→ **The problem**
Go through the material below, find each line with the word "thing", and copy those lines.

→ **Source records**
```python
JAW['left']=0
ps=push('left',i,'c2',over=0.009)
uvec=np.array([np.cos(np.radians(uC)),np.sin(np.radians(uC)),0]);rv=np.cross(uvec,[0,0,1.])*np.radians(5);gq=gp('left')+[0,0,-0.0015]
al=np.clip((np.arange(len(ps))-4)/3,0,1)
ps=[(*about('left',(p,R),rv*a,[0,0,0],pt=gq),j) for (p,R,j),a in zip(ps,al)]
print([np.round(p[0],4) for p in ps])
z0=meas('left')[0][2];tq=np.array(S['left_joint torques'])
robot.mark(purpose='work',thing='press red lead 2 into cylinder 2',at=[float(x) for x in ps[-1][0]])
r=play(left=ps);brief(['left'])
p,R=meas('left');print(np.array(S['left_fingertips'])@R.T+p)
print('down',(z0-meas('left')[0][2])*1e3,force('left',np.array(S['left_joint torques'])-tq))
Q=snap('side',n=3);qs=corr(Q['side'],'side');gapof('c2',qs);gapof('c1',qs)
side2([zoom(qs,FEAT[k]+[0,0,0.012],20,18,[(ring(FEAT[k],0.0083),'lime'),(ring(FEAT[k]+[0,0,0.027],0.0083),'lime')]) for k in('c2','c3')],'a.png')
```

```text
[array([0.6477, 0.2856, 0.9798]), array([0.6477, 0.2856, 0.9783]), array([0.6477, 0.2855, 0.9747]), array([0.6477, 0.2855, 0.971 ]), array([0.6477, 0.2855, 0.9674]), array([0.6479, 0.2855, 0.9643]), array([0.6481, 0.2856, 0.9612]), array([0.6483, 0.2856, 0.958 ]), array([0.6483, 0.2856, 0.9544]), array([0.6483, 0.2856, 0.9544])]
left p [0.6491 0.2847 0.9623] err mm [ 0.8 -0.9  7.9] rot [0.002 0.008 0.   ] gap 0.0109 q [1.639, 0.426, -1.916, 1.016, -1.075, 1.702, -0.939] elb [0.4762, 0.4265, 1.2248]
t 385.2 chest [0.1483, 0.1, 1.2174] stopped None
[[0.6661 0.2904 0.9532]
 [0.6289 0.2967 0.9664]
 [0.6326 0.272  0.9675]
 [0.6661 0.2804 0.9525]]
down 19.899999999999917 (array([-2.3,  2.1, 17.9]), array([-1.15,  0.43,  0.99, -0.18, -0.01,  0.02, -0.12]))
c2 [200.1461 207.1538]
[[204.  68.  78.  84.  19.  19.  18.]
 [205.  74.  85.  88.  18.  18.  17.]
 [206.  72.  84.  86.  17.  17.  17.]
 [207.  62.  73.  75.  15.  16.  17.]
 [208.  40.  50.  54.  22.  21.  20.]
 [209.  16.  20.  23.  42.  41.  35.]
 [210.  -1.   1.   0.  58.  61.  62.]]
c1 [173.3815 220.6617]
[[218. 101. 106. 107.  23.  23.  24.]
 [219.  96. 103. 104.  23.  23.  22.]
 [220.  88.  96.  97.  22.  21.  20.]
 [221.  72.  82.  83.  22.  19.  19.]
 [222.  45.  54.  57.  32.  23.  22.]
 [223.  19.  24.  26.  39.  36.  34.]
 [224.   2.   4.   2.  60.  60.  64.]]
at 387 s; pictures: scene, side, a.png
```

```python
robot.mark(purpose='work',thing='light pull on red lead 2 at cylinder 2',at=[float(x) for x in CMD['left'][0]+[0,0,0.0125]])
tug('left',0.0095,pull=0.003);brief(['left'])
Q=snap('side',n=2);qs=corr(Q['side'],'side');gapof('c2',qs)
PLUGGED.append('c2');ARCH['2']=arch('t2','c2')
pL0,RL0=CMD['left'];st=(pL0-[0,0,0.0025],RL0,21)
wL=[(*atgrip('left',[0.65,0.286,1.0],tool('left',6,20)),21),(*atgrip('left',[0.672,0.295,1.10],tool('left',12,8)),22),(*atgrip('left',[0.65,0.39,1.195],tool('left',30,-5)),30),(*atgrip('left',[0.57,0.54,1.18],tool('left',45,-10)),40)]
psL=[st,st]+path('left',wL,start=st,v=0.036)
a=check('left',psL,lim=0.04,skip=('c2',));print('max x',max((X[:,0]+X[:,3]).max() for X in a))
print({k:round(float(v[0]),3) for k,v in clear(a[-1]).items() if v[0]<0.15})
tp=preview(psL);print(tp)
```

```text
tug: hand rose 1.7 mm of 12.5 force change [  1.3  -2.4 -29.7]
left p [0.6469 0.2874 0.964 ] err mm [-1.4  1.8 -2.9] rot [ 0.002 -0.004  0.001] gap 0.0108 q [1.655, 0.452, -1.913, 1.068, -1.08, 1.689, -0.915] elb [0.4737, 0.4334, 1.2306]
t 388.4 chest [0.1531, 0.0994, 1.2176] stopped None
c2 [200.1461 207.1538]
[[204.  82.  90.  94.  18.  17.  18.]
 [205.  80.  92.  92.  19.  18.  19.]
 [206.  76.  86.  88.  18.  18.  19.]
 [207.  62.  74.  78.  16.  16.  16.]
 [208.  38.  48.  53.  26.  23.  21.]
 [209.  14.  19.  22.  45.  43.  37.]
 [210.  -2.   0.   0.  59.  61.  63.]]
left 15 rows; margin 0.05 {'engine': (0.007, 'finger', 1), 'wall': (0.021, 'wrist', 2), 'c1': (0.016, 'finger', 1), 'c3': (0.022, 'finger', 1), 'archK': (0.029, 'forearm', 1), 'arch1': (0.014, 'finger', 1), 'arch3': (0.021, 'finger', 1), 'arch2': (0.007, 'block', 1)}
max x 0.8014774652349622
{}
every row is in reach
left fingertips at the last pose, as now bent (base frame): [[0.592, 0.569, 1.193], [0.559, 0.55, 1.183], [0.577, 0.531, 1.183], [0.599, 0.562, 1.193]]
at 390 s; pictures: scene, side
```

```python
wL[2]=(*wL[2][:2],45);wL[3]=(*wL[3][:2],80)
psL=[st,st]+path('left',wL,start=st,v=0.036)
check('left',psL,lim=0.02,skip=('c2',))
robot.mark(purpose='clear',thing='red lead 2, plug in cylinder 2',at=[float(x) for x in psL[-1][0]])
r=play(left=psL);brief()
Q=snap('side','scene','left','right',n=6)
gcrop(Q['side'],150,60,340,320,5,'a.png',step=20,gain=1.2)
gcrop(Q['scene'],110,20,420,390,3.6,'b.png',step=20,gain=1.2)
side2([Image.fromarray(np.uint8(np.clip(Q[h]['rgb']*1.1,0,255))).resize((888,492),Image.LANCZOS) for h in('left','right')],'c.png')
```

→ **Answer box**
robot.mark(purpose='work',thing='press red lead 2 into cylinder 2',at=[float(x) for x in ps[-1][0]])
robot.mark(purpose='work',thing='light pull on red lead 2 at cylinder 2',at=[float(x) for x in CMD['left'][0]+[0,0,0.0125]])
robot.mark(purpose='clear',thing='red lead 2, plug in cylinder 2',at=[float(x) for x in psL[-1][0]])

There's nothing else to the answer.